Mammalian cardiac impulse is generated in sinoatrial node (SAN) cells, and its automaticity is sustained by a complex interplay of different ionic currents. Evidence in cardiac and neuronal tissues points to the ‘funny’ (I_f) current as a major player both in pacemaker generation and its modulation by autonomic transmitters (DiFrancesco, 1993). However, the relative importance of individual ionic components in pacemaking is still debated. Recent data indicate a role for Ca²⁺ release from the sarcoplasmic reticulum (SR) in pacemaker activity (Terrar & Rigg, 2000). Based on evidence that disruption of ryanodine receptor (RyR) function abolishes Ca²⁺ transients and β-receptor (β-R)-induced modulation of heart rate, Vinogradova et al. (2002) proposed a novel Ca²⁺-dependent, I_f-independent mechanism of pacemaker regulation by β receptors relying on the activation of subsarcolemmal RyRs.
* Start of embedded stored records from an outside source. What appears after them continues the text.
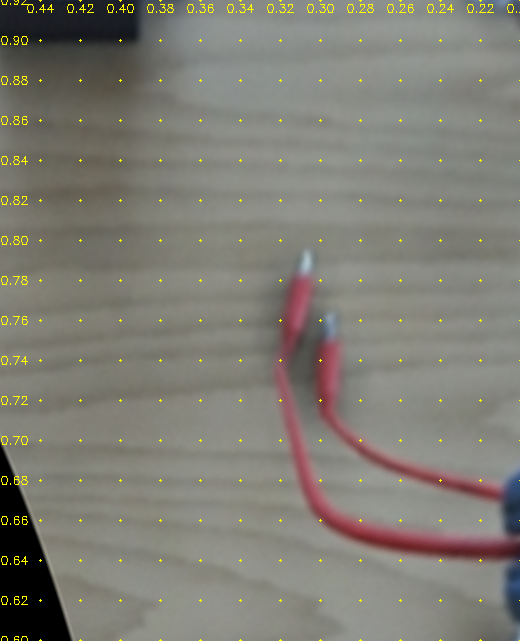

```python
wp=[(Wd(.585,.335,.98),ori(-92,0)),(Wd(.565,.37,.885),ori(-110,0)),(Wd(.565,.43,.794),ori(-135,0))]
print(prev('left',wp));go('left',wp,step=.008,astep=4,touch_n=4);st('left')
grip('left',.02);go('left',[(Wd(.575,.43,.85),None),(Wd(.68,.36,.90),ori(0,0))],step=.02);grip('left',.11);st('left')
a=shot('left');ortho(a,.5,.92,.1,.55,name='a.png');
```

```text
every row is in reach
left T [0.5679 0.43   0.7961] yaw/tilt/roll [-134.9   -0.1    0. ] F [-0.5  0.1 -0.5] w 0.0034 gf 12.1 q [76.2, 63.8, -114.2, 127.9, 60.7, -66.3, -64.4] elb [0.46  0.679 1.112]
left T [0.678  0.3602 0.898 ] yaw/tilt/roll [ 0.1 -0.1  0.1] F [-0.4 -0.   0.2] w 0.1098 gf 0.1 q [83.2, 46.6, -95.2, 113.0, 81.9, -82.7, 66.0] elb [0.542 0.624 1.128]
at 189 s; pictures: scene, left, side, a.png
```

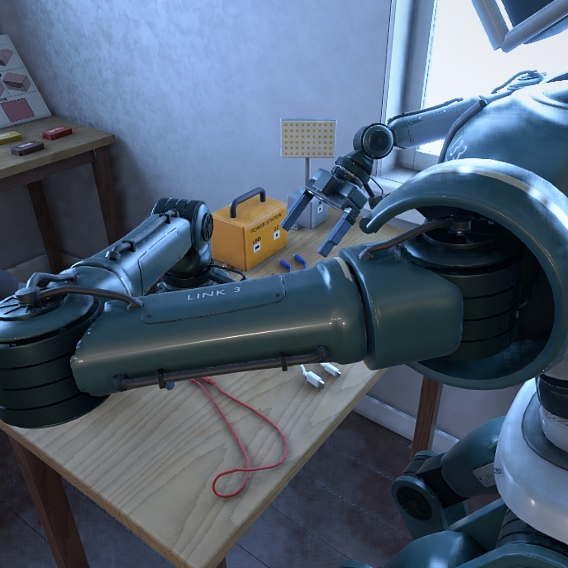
To check if the I_f-dependent rate-regulation mechanism is still operating after impairment of RyR function, we measured the spontaneous rate from single rabbit SAN cells (or small groups of cells) before and during perfusion with ryanodine (3 mM). In agreement with previous data, the spontaneous rate was decreased by ryanodine (31.0 ± 3.3 %, n = 5; mean ± S.E.M.). In the presence of ryanodine (2-3 min exposure), the action of isoprenaline (ISO, 1 mM) on rate was strongly reduced, although not fully abolished (11.4 ± 2.0 vs. 26.4 ± 2.0 % in control, n = 4). To test if the reduction of ISO effect involved a decreased cAMP availability, we used a membrane-permeable cAMP analogue (pCPT-cAMP, 100 mM) and found that the mean frequency increase induced by pCPT-cAMP in ryanodine-treated cells (20.0 ± 3.6 %) did not change significantly with respect to control (22.5 ± 6.8 %) (n = 3). This suggests that the I_f-dependent rate-modulation pathway is still operating in ryanodine-treated cells. However, as well as activating I_f channels directly (DiFrancesco, 1986), pCPT-cAMP could also activate phosphorylation-dependent mechanisms by activation of protein kinase A (PKA). In an attempt to discriminate between phosphorylation-dependent and phosphorylation-independent processes, preliminary experiments using Rp-cAMPs, a cAMP analogue unable to activate PKA and known to activate I_f channels (Bois et al. 1997), suggest that ryanodine does not reduce the rate increase caused by Rp-cAMPs: 50 mM Rp-cAMPs increased the rate by 18 % in control conditions, and by 22 % after ryanodine treatment in two cells.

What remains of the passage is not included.